Но потом во сне плита стала расти и расти и трубы ее застлали дымом все небо. А Бенджамен Франклин, как и все остальные, исчез.
— Куда же ты спрятал свою маленькую новорожденную сестричку, негодник?
Но прежде чем четырехлетний герой успел ответить дяде Дольфу, которого он так давно не видел, тот уже попросил отца героя сыграть ему «Liebestod»[26].
Ханфштенгль в изумлении воззрился на своего гостя: он так хорошо выглядит, и притом они ведь толком еще и поздороваться-то не успели! Неужели у него снова начались нервные припадки? Впрочем, музыка Вагнера всегда целительна, как арфа Давида для царя Саула. Итак, хозяин сел на табурет и отгромыхал «Liebestod» на своем концертном рояле, так что бюст Бенджамена Франклина скакал и прыгал по всей крышке.

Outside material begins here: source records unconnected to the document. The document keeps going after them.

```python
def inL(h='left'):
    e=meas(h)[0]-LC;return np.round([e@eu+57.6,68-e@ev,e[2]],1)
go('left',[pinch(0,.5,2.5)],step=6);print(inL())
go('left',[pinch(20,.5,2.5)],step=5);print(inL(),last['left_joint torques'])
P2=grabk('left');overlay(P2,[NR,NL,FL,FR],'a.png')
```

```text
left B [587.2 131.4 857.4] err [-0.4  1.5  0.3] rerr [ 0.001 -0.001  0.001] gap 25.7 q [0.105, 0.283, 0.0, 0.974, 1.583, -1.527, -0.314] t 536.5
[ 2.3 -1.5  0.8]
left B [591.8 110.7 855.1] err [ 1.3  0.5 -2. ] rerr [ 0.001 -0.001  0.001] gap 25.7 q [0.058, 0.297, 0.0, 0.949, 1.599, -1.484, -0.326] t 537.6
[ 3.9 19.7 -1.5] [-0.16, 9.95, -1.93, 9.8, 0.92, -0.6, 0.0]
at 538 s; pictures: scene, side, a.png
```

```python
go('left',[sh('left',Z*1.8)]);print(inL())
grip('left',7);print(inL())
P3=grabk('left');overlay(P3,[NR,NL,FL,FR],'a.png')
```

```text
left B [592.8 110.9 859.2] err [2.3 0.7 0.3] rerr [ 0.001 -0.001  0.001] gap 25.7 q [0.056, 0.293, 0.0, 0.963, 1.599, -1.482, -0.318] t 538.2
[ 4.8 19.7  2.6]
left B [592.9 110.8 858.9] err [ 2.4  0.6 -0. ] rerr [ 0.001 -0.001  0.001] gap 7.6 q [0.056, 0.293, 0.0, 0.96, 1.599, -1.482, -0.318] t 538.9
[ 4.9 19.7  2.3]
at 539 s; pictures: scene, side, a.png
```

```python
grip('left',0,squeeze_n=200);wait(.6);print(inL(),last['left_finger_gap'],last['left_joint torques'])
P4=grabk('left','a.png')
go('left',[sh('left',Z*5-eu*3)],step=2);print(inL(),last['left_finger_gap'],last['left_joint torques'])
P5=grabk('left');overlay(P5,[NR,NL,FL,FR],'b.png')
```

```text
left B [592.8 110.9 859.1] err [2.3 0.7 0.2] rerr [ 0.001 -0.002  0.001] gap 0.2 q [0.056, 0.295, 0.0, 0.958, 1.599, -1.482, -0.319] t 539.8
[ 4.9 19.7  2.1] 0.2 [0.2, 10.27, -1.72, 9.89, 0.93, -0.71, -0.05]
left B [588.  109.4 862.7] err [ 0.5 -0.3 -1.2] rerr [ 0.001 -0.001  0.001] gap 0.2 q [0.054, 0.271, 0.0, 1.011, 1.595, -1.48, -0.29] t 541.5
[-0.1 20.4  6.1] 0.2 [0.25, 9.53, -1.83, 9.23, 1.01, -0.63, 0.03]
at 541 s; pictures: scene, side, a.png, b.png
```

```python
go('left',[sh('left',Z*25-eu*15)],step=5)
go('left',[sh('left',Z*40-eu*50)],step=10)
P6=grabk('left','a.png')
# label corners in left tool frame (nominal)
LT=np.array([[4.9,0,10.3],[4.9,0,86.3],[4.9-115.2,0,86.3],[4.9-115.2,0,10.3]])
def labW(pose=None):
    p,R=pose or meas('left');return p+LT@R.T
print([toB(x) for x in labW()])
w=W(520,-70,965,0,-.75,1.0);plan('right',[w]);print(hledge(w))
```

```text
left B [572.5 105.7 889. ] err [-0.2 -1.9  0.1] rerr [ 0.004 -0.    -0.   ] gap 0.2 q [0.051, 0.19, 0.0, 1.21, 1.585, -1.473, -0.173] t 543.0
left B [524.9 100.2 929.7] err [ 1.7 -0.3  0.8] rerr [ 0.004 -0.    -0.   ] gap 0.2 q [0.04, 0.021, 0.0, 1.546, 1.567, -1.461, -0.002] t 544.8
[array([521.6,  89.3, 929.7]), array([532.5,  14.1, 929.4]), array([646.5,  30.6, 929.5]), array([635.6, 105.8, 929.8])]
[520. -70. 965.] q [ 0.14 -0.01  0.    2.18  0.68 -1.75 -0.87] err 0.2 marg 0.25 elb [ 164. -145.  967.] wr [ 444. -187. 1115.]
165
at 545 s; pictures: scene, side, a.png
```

Слушатель, казалось, изрядно располнел; он стоял, широко расставив ноги, склонив набок голову, его костюм из легкой шерсти натянулся у пуговиц, и мальчик во все глаза смотрел, не лопнет ли он. Но не успели последние звуки поистине листовского фейерверка замереть в воздухе, как в комнату вошла мама с маленькой Гертой и дядя, поцеловав ей руку, принялся нахваливать малышку и снова и снова повторять, как он сожалеет, что доставил ей столько беспокойства в Уффинге…
Что же это за «беспокойство» было в Уффинге? Мальчик ничего не мог вспомнить — разве что собаки уж больно сильно лаяли тогда в темноте, но, конечно же, это были не дядины собаки, которые так лаяли!
Вообще он мало что мог припомнить насчет дяди Дольфа, кроме самого главного, а это самое главное заключалось в том, что он любил дядю Дольфа, всегда любил.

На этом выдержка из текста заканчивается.